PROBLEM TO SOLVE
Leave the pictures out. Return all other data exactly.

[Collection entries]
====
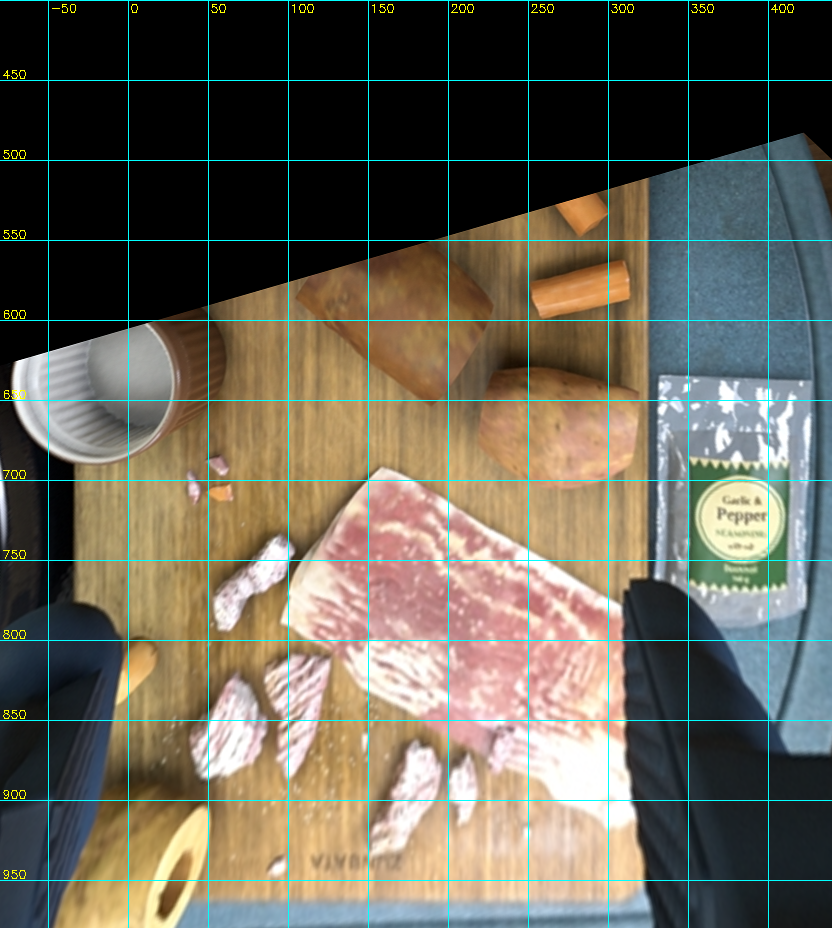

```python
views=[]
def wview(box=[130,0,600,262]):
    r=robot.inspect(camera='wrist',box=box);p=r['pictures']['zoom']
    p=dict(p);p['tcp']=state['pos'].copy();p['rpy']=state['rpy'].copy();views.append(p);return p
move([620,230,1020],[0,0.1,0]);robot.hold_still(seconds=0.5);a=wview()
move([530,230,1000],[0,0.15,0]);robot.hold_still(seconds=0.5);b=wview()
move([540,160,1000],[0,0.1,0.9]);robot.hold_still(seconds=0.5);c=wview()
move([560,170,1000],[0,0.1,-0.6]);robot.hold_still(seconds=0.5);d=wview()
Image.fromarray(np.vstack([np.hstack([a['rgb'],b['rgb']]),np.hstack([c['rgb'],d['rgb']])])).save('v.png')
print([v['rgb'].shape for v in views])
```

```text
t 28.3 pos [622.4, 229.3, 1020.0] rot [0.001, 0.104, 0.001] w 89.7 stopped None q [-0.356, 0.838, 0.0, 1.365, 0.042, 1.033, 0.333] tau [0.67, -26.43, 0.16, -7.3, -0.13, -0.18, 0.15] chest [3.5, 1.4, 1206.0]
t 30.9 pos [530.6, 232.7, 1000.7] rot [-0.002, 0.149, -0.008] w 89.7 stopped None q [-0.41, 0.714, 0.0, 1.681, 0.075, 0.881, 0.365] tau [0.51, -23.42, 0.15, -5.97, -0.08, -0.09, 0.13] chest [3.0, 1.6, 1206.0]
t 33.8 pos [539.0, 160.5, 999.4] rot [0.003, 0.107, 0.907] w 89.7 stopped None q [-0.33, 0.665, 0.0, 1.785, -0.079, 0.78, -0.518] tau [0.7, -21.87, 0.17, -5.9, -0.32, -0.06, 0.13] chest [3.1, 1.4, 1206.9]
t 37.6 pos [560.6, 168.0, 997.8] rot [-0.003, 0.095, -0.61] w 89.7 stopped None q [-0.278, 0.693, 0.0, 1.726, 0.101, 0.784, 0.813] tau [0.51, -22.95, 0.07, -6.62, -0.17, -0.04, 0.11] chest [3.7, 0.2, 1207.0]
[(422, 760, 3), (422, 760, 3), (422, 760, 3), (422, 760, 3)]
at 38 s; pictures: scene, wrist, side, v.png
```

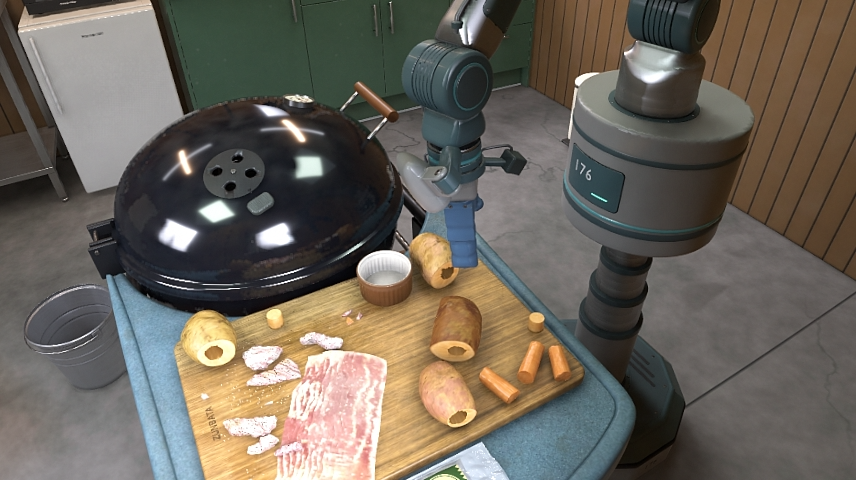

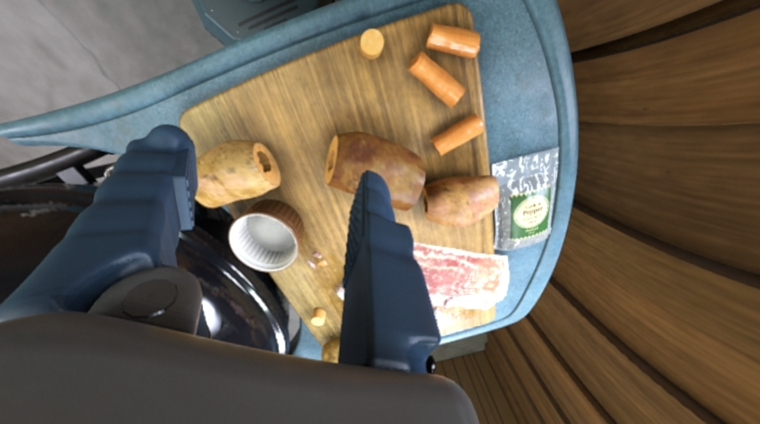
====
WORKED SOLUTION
```python
views=[]
def wview(box=[130,0,600,262]):
    r=robot.inspect(camera='wrist',box=box);p=r['pictures']['zoom']
    p=dict(p);p['tcp']=state['pos'].copy();p['rpy']=state['rpy'].copy();views.append(p);return p
move([620,230,1020],[0,0.1,0]);robot.hold_still(seconds=0.5);a=wview()
move([530,230,1000],[0,0.15,0]);robot.hold_still(seconds=0.5);b=wview()
move([540,160,1000],[0,0.1,0.9]);robot.hold_still(seconds=0.5);c=wview()
move([560,170,1000],[0,0.1,-0.6]);robot.hold_still(seconds=0.5);d=wview()
Image.fromarray(np.vstack([np.hstack([a['rgb'],b['rgb']]),np.hstack([c['rgb'],d['rgb']])])).save('v.png')
print([v['rgb'].shape for v in views])
```

```text
t 28.3 pos [622.4, 229.3, 1020.0] rot [0.001, 0.104, 0.001] w 89.7 stopped None q [-0.356, 0.838, 0.0, 1.365, 0.042, 1.033, 0.333] tau [0.67, -26.43, 0.16, -7.3, -0.13, -0.18, 0.15] chest [3.5, 1.4, 1206.0]
t 30.9 pos [530.6, 232.7, 1000.7] rot [-0.002, 0.149, -0.008] w 89.7 stopped None q [-0.41, 0.714, 0.0, 1.681, 0.075, 0.881, 0.365] tau [0.51, -23.42, 0.15, -5.97, -0.08, -0.09, 0.13] chest [3.0, 1.6, 1206.0]
t 33.8 pos [539.0, 160.5, 999.4] rot [0.003, 0.107, 0.907] w 89.7 stopped None q [-0.33, 0.665, 0.0, 1.785, -0.079, 0.78, -0.518] tau [0.7, -21.87, 0.17, -5.9, -0.32, -0.06, 0.13] chest [3.1, 1.4, 1206.9]
t 37.6 pos [560.6, 168.0, 997.8] rot [-0.003, 0.095, -0.61] w 89.7 stopped None q [-0.278, 0.693, 0.0, 1.726, 0.101, 0.784, 0.813] tau [0.51, -22.95, 0.07, -6.62, -0.17, -0.04, 0.11] chest [3.7, 0.2, 1207.0]
[(422, 760, 3), (422, 760, 3), (422, 760, 3), (422, 760, 3)]
at 38 s; pictures: scene, wrist, side, v.png
```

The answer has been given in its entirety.